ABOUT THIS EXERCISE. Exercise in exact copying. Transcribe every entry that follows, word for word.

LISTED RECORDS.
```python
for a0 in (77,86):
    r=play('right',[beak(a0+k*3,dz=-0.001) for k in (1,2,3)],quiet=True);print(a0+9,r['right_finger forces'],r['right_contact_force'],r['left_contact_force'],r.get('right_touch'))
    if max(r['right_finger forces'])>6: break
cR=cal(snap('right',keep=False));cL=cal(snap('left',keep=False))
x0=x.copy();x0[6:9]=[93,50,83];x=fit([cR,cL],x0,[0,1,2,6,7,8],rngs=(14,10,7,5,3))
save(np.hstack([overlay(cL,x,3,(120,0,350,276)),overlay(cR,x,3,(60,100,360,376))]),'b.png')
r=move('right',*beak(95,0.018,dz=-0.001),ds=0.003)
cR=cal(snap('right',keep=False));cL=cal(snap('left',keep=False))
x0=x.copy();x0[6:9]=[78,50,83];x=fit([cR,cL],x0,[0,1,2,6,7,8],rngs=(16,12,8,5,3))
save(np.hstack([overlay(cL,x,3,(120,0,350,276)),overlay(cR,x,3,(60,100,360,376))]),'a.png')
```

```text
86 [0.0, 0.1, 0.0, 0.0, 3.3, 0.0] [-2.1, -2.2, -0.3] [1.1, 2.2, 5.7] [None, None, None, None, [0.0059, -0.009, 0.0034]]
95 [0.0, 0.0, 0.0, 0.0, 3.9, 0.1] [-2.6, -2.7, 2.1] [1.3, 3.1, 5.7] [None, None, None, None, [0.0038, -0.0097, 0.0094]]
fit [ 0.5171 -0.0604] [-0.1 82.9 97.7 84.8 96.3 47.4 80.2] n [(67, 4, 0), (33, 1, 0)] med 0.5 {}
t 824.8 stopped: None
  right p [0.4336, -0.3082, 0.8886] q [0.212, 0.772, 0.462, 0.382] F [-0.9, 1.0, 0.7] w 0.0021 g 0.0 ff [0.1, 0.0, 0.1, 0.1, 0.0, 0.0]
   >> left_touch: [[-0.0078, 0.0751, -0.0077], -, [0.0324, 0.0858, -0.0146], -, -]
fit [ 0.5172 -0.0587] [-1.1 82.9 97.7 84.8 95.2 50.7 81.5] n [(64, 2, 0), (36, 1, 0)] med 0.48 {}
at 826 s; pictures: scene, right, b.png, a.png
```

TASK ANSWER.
```python
for a0 in (77,86):
    r=play('right',[beak(a0+k*3,dz=-0.001) for k in (1,2,3)],quiet=True);print(a0+9,r['right_finger forces'],r['right_contact_force'],r['left_contact_force'],r.get('right_touch'))
    if max(r['right_finger forces'])>6: break
cR=cal(snap('right',keep=False));cL=cal(snap('left',keep=False))
x0=x.copy();x0[6:9]=[93,50,83];x=fit([cR,cL],x0,[0,1,2,6,7,8],rngs=(14,10,7,5,3))
save(np.hstack([overlay(cL,x,3,(120,0,350,276)),overlay(cR,x,3,(60,100,360,376))]),'b.png')
r=move('right',*beak(95,0.018,dz=-0.001),ds=0.003)
cR=cal(snap('right',keep=False));cL=cal(snap('left',keep=False))
x0=x.copy();x0[6:9]=[78,50,83];x=fit([cR,cL],x0,[0,1,2,6,7,8],rngs=(16,12,8,5,3))
save(np.hstack([overlay(cL,x,3,(120,0,350,276)),overlay(cR,x,3,(60,100,360,376))]),'a.png')
```

```text
86 [0.0, 0.1, 0.0, 0.0, 3.3, 0.0] [-2.1, -2.2, -0.3] [1.1, 2.2, 5.7] [None, None, None, None, [0.0059, -0.009, 0.0034]]
95 [0.0, 0.0, 0.0, 0.0, 3.9, 0.1] [-2.6, -2.7, 2.1] [1.3, 3.1, 5.7] [None, None, None, None, [0.0038, -0.0097, 0.0094]]
fit [ 0.5171 -0.0604] [-0.1 82.9 97.7 84.8 96.3 47.4 80.2] n [(67, 4, 0), (33, 1, 0)] med 0.5 {}
t 824.8 stopped: None
  right p [0.4336, -0.3082, 0.8886] q [0.212, 0.772, 0.462, 0.382] F [-0.9, 1.0, 0.7] w 0.0021 g 0.0 ff [0.1, 0.0, 0.1, 0.1, 0.0, 0.0]
   >> left_touch: [[-0.0078, 0.0751, -0.0077], -, [0.0324, 0.0858, -0.0146], -, -]
fit [ 0.5172 -0.0587] [-1.1 82.9 97.7 84.8 95.2 50.7 81.5] n [(64, 2, 0), (36, 1, 0)] med 0.48 {}
at 826 s; pictures: scene, right, b.png, a.png
```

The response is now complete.